Published: 28 July 2009

Abstract

Background

It is well known that the pattern of linkage disequilibrium varies between human populations, with remarkable geographical stratification. Indirect association studies routinely exploit linkage disequilibrium around genes, particularly in isolated populations where it is assumed to be higher. Here, we explore both the amount and the decay of linkage disequilibrium with physical distance along 211 gene regions, most of them related to complex diseases, across 39 HGDP-CEPH population samples, focusing particularly on the populations defined as isolates. Within each gene region and population we use r2 between all possible single nucleotide polymorphism (SNP) pairs as a measure of linkage disequilibrium and focus on the proportion of SNP pairs with r2 greater than 0.8.

Results

Although the average r2 was found to be significantly different both between and within continental regions, a much higher proportion of r2 variance could be attributed to differences between continental regions (2.8% vs. 0.5%, respectively).

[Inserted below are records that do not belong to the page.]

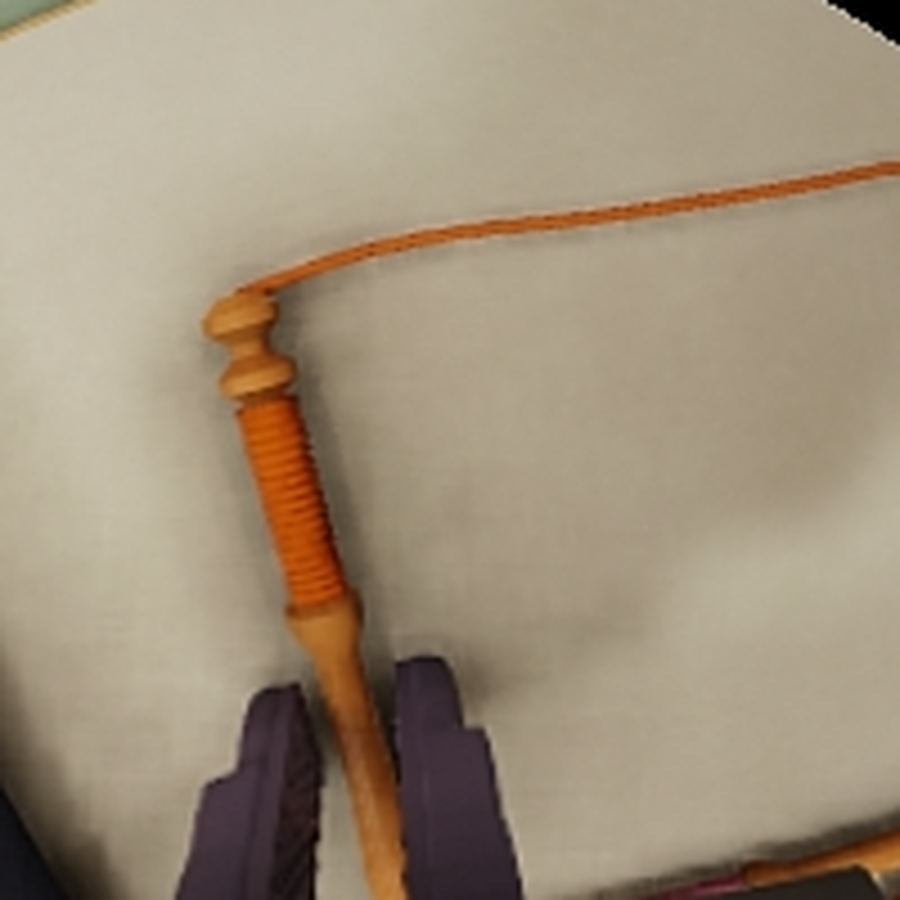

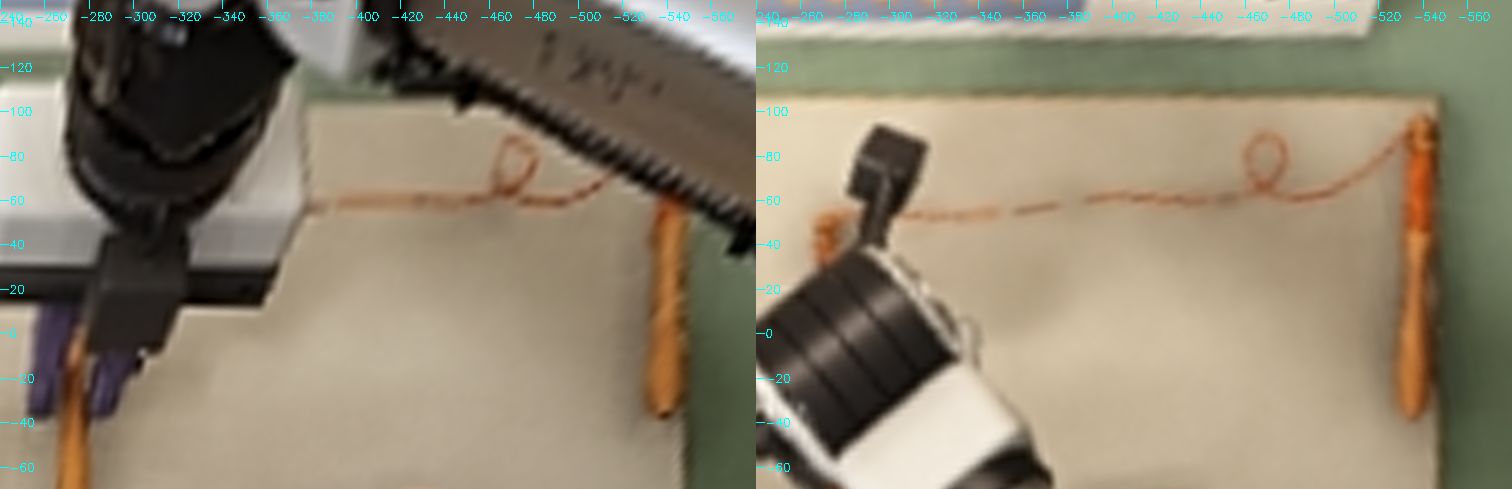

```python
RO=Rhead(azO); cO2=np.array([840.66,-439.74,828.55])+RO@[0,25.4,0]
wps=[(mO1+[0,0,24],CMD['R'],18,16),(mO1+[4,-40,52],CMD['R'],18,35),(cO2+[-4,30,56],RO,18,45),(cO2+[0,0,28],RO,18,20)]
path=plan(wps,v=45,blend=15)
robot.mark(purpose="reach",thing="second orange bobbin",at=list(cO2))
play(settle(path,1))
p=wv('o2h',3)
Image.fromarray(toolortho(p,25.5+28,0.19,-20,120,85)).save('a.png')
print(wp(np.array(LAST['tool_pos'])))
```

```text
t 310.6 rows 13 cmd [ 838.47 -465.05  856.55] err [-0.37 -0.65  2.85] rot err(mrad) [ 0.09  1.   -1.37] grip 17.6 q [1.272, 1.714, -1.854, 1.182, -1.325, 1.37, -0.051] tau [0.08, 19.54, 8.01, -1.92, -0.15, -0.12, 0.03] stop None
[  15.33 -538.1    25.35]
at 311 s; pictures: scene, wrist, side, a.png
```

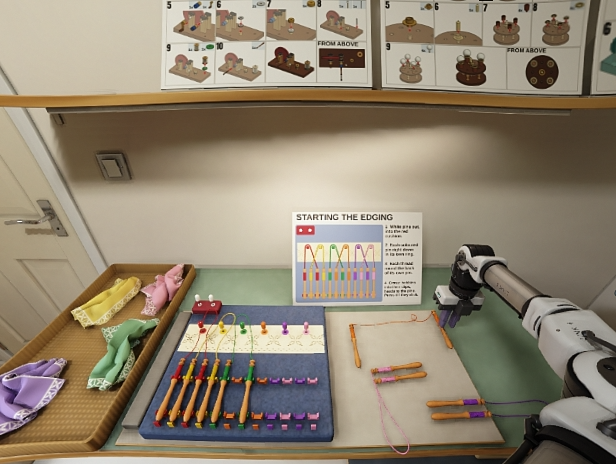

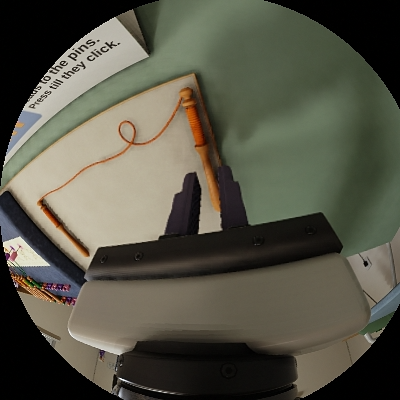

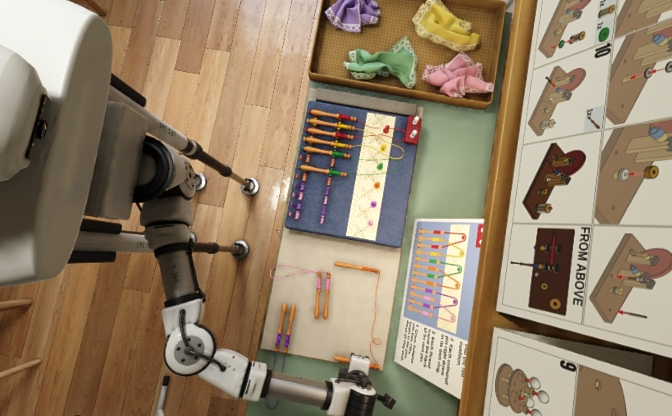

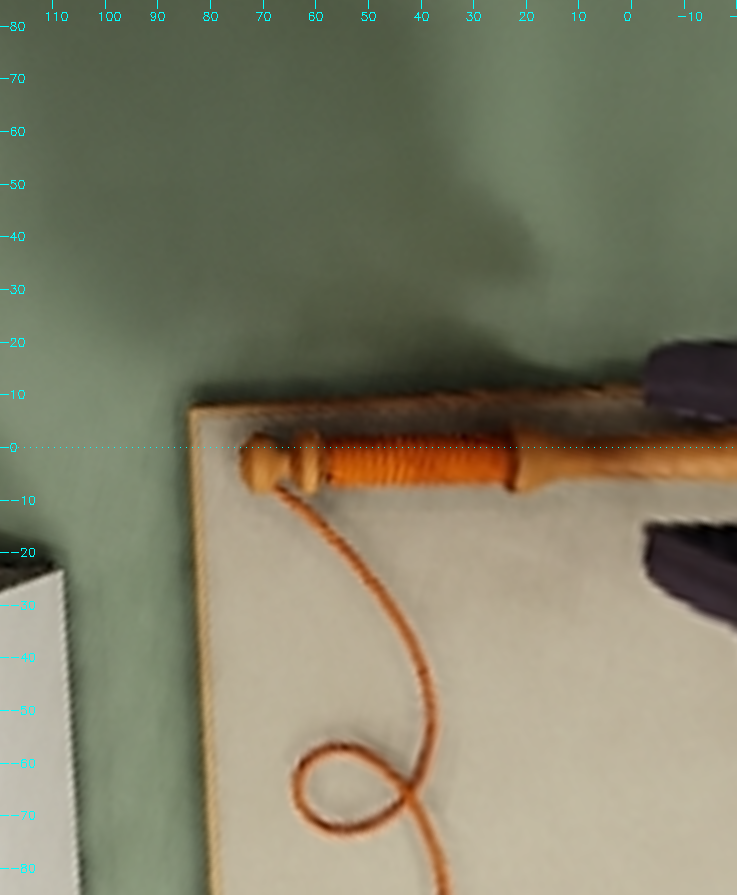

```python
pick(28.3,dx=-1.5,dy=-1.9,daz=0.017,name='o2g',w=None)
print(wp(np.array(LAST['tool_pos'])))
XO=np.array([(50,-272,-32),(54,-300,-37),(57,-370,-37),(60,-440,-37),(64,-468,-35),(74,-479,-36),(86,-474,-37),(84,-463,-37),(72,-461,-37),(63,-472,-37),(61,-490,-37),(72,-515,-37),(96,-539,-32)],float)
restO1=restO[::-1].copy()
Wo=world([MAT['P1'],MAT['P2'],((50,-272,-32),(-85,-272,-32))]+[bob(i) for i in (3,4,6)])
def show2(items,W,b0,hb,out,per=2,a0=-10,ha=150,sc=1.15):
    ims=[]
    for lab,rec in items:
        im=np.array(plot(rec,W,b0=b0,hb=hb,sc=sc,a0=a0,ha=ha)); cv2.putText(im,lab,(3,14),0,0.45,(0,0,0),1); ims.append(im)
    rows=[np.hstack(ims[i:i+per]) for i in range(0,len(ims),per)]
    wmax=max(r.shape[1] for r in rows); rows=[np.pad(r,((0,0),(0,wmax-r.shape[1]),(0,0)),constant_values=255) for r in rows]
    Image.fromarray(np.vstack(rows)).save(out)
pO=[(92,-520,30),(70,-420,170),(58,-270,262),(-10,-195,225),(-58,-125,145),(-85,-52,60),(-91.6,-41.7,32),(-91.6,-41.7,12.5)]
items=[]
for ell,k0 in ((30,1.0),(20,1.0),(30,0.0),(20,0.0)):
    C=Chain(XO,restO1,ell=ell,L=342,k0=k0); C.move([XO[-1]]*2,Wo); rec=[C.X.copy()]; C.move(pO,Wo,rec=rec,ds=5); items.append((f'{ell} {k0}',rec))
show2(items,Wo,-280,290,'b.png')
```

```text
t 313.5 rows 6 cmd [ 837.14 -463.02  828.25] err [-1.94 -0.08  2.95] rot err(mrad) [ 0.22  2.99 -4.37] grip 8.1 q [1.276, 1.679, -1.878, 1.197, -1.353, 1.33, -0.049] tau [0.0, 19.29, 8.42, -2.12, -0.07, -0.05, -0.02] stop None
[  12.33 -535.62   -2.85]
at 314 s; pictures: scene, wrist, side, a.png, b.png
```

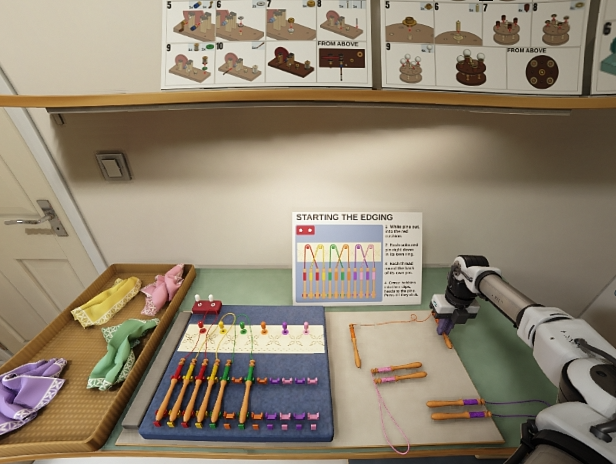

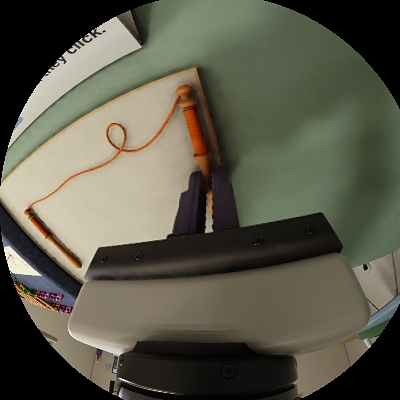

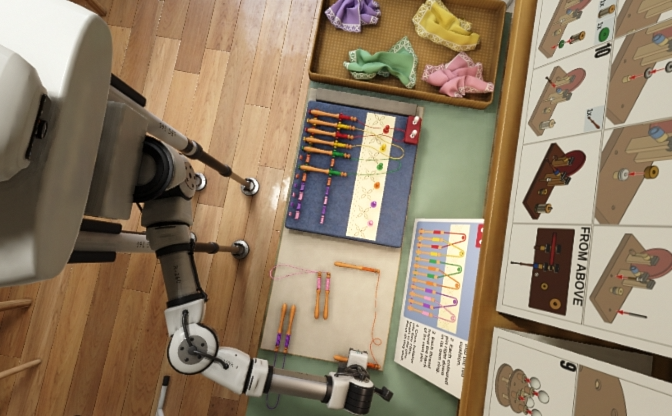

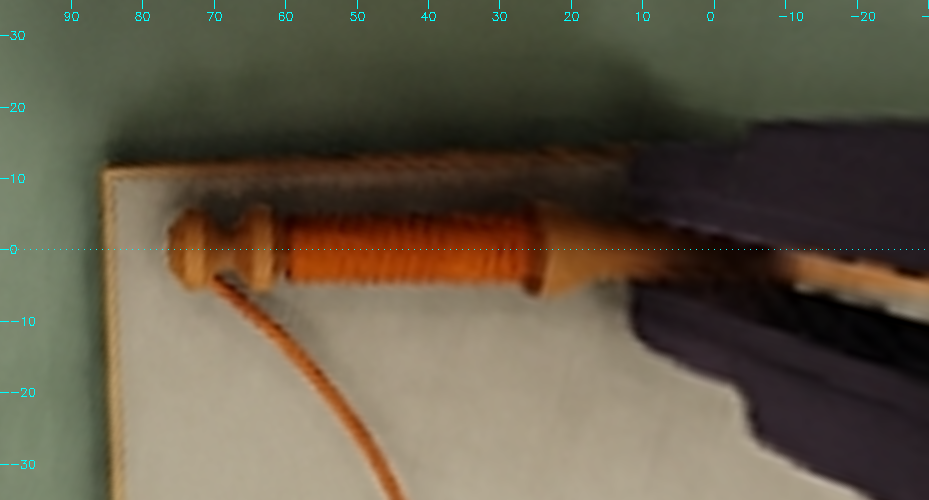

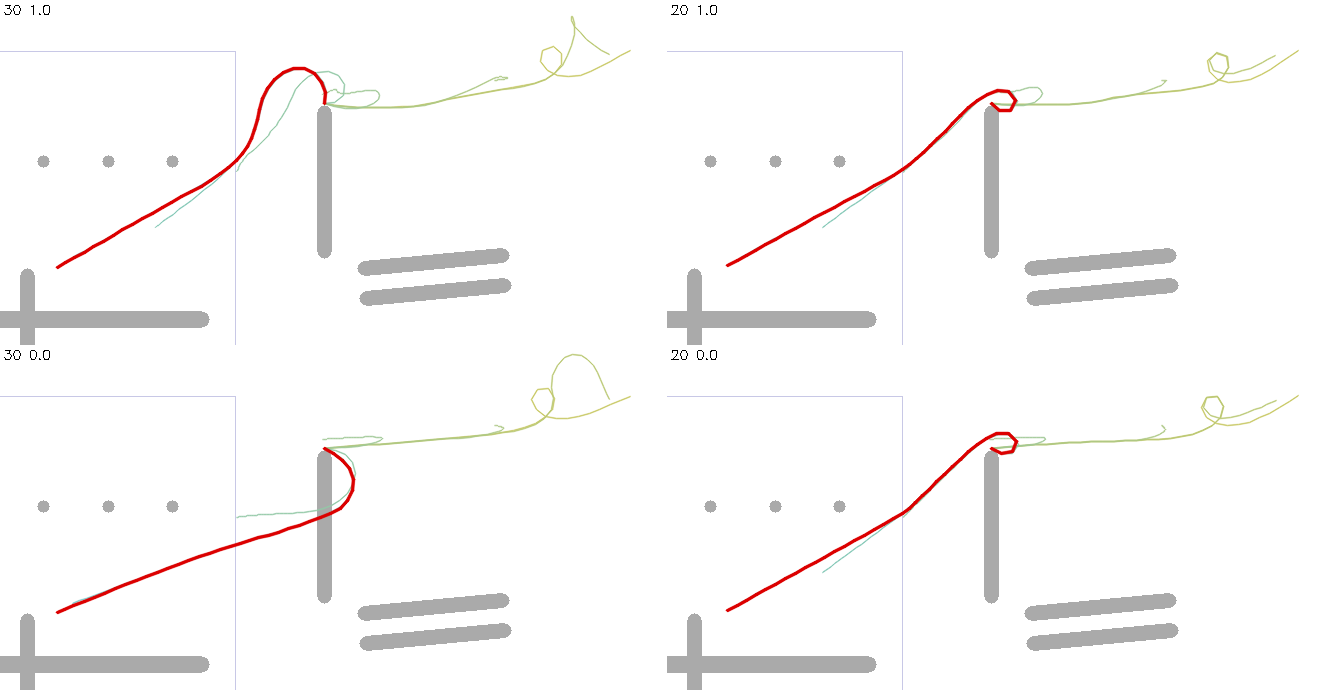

Similarly, while the proportion of SNP pairs with r2 > 0.8 was significantly different across continents for all distance classes, it was generally much more homogenous within continents, except in the case of Africa and the Americas. The only isolated populations with consistently higher LD in all distance classes with respect to their continent are the Kalash (Central South Asia) and the Surui (America). Moreover, isolated populations showed only slightly higher proportions of SNP pairs with r2 > 0.8 per gene region than non-isolated populations in the same continent. Thus, the number of SNPs in isolated populations that need to be genotyped may be only slightly less than in non-isolates.

Conclusion

The "isolated population" label by itself does not guarantee a greater genotyping efficiency in association studies, and properties other than increased linkage disequilibrium may make these populations interesting in genetic epidemiology.